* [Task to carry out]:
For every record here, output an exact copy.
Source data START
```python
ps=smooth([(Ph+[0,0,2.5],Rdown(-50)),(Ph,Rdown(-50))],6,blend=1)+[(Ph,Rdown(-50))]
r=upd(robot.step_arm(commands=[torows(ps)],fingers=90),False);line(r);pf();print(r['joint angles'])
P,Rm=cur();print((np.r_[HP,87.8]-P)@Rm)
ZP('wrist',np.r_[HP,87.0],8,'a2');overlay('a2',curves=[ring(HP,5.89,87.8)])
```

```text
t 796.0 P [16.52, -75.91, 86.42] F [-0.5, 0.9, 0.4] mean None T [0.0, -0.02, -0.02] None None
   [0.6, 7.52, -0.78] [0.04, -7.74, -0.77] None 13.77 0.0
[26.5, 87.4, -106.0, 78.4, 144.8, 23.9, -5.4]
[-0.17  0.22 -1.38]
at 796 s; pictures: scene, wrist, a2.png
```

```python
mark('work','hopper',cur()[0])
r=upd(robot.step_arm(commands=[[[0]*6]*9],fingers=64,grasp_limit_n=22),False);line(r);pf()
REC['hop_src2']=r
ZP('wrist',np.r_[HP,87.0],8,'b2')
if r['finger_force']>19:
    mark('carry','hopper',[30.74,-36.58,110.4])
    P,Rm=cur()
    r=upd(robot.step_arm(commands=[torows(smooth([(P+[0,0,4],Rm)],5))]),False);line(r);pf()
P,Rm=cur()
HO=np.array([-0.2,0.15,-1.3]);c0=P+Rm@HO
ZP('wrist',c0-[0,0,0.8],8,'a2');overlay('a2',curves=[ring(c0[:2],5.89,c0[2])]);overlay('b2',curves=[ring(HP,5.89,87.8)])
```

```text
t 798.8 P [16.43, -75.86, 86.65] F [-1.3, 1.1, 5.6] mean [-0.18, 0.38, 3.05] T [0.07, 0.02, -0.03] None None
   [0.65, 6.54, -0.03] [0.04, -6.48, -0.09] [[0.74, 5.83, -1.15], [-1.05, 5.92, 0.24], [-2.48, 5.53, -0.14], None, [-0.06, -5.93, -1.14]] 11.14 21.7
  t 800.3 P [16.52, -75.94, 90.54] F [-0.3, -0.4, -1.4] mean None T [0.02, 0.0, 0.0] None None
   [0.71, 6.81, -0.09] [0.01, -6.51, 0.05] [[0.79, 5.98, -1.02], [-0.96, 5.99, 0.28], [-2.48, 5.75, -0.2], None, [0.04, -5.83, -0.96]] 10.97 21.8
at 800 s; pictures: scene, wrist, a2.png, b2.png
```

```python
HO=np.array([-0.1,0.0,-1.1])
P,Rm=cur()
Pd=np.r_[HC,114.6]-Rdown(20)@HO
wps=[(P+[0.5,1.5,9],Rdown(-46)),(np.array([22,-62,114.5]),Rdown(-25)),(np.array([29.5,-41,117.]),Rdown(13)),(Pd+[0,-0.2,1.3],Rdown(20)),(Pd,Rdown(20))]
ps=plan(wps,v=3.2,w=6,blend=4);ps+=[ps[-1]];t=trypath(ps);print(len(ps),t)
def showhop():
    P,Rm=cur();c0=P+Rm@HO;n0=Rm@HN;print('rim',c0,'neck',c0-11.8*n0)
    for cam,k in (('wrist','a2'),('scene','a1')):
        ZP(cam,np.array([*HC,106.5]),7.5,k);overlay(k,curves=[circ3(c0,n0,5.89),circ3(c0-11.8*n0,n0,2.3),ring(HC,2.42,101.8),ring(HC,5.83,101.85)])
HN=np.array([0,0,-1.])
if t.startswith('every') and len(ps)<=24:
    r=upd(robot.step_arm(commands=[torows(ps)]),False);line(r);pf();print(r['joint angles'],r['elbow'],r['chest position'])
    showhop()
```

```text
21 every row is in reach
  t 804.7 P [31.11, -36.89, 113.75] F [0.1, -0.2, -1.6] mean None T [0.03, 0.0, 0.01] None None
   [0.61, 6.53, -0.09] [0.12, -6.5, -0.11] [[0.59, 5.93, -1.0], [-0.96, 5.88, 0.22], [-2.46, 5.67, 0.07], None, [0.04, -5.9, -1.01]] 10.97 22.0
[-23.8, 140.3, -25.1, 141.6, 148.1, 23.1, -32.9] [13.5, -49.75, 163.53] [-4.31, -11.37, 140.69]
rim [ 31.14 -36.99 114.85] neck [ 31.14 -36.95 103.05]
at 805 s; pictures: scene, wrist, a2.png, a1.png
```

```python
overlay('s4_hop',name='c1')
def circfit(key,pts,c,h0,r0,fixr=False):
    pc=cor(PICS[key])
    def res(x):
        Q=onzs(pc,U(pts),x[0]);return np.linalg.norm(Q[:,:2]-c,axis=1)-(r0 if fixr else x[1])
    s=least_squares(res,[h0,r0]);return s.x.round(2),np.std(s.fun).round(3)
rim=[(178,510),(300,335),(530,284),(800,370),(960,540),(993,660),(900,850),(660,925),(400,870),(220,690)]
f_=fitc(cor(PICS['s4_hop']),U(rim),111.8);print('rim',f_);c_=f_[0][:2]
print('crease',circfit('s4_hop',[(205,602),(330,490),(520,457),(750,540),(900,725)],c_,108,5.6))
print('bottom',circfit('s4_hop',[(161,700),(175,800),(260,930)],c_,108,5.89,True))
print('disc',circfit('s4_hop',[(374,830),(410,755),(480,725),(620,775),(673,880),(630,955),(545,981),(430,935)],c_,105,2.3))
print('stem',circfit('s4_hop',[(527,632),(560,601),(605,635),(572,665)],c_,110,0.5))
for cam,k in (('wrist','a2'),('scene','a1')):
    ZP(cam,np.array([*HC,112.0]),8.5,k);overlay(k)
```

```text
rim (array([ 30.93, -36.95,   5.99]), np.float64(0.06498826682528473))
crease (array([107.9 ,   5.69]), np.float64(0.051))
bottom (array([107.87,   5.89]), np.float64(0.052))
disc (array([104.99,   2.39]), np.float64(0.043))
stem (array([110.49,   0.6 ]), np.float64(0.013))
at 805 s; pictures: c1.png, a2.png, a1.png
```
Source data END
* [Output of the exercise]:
```python
ps=smooth([(Ph+[0,0,2.5],Rdown(-50)),(Ph,Rdown(-50))],6,blend=1)+[(Ph,Rdown(-50))]
r=upd(robot.step_arm(commands=[torows(ps)],fingers=90),False);line(r);pf();print(r['joint angles'])
P,Rm=cur();print((np.r_[HP,87.8]-P)@Rm)
ZP('wrist',np.r_[HP,87.0],8,'a2');overlay('a2',curves=[ring(HP,5.89,87.8)])
```

```text
t 796.0 P [16.52, -75.91, 86.42] F [-0.5, 0.9, 0.4] mean None T [0.0, -0.02, -0.02] None None
   [0.6, 7.52, -0.78] [0.04, -7.74, -0.77] None 13.77 0.0
[26.5, 87.4, -106.0, 78.4, 144.8, 23.9, -5.4]
[-0.17  0.22 -1.38]
at 796 s; pictures: scene, wrist, a2.png
```

```python
mark('work','hopper',cur()[0])
r=upd(robot.step_arm(commands=[[[0]*6]*9],fingers=64,grasp_limit_n=22),False);line(r);pf()
REC['hop_src2']=r
ZP('wrist',np.r_[HP,87.0],8,'b2')
if r['finger_force']>19:
    mark('carry','hopper',[30.74,-36.58,110.4])
    P,Rm=cur()
    r=upd(robot.step_arm(commands=[torows(smooth([(P+[0,0,4],Rm)],5))]),False);line(r);pf()
P,Rm=cur()
HO=np.array([-0.2,0.15,-1.3]);c0=P+Rm@HO
ZP('wrist',c0-[0,0,0.8],8,'a2');overlay('a2',curves=[ring(c0[:2],5.89,c0[2])]);overlay('b2',curves=[ring(HP,5.89,87.8)])
```

```text
t 798.8 P [16.43, -75.86, 86.65] F [-1.3, 1.1, 5.6] mean [-0.18, 0.38, 3.05] T [0.07, 0.02, -0.03] None None
   [0.65, 6.54, -0.03] [0.04, -6.48, -0.09] [[0.74, 5.83, -1.15], [-1.05, 5.92, 0.24], [-2.48, 5.53, -0.14], None, [-0.06, -5.93, -1.14]] 11.14 21.7
  t 800.3 P [16.52, -75.94, 90.54] F [-0.3, -0.4, -1.4] mean None T [0.02, 0.0, 0.0] None None
   [0.71, 6.81, -0.09] [0.01, -6.51, 0.05] [[0.79, 5.98, -1.02], [-0.96, 5.99, 0.28], [-2.48, 5.75, -0.2], None, [0.04, -5.83, -0.96]] 10.97 21.8
at 800 s; pictures: scene, wrist, a2.png, b2.png
```

```python
HO=np.array([-0.1,0.0,-1.1])
P,Rm=cur()
Pd=np.r_[HC,114.6]-Rdown(20)@HO
wps=[(P+[0.5,1.5,9],Rdown(-46)),(np.array([22,-62,114.5]),Rdown(-25)),(np.array([29.5,-41,117.]),Rdown(13)),(Pd+[0,-0.2,1.3],Rdown(20)),(Pd,Rdown(20))]
ps=plan(wps,v=3.2,w=6,blend=4);ps+=[ps[-1]];t=trypath(ps);print(len(ps),t)
def showhop():
    P,Rm=cur();c0=P+Rm@HO;n0=Rm@HN;print('rim',c0,'neck',c0-11.8*n0)
    for cam,k in (('wrist','a2'),('scene','a1')):
        ZP(cam,np.array([*HC,106.5]),7.5,k);overlay(k,curves=[circ3(c0,n0,5.89),circ3(c0-11.8*n0,n0,2.3),ring(HC,2.42,101.8),ring(HC,5.83,101.85)])
HN=np.array([0,0,-1.])
if t.startswith('every') and len(ps)<=24:
    r=upd(robot.step_arm(commands=[torows(ps)]),False);line(r);pf();print(r['joint angles'],r['elbow'],r['chest position'])
    showhop()
```

```text
21 every row is in reach
  t 804.7 P [31.11, -36.89, 113.75] F [0.1, -0.2, -1.6] mean None T [0.03, 0.0, 0.01] None None
   [0.61, 6.53, -0.09] [0.12, -6.5, -0.11] [[0.59, 5.93, -1.0], [-0.96, 5.88, 0.22], [-2.46, 5.67, 0.07], None, [0.04, -5.9, -1.01]] 10.97 22.0
[-23.8, 140.3, -25.1, 141.6, 148.1, 23.1, -32.9] [13.5, -49.75, 163.53] [-4.31, -11.37, 140.69]
rim [ 31.14 -36.99 114.85] neck [ 31.14 -36.95 103.05]
at 805 s; pictures: scene, wrist, a2.png, a1.png
```

```python
overlay('s4_hop',name='c1')
def circfit(key,pts,c,h0,r0,fixr=False):
    pc=cor(PICS[key])
    def res(x):
        Q=onzs(pc,U(pts),x[0]);return np.linalg.norm(Q[:,:2]-c,axis=1)-(r0 if fixr else x[1])
    s=least_squares(res,[h0,r0]);return s.x.round(2),np.std(s.fun).round(3)
rim=[(178,510),(300,335),(530,284),(800,370),(960,540),(993,660),(900,850),(660,925),(400,870),(220,690)]
f_=fitc(cor(PICS['s4_hop']),U(rim),111.8);print('rim',f_);c_=f_[0][:2]
print('crease',circfit('s4_hop',[(205,602),(330,490),(520,457),(750,540),(900,725)],c_,108,5.6))
print('bottom',circfit('s4_hop',[(161,700),(175,800),(260,930)],c_,108,5.89,True))
print('disc',circfit('s4_hop',[(374,830),(410,755),(480,725),(620,775),(673,880),(630,955),(545,981),(430,935)],c_,105,2.3))
print('stem',circfit('s4_hop',[(527,632),(560,601),(605,635),(572,665)],c_,110,0.5))
for cam,k in (('wrist','a2'),('scene','a1')):
    ZP(cam,np.array([*HC,112.0]),8.5,k);overlay(k)
```

```text
rim (array([ 30.93, -36.95,   5.99]), np.float64(0.06498826682528473))
crease (array([107.9 ,   5.69]), np.float64(0.051))
bottom (array([107.87,   5.89]), np.float64(0.052))
disc (array([104.99,   2.39]), np.float64(0.043))
stem (array([110.49,   0.6 ]), np.float64(0.013))
at 805 s; pictures: c1.png, a2.png, a1.png
```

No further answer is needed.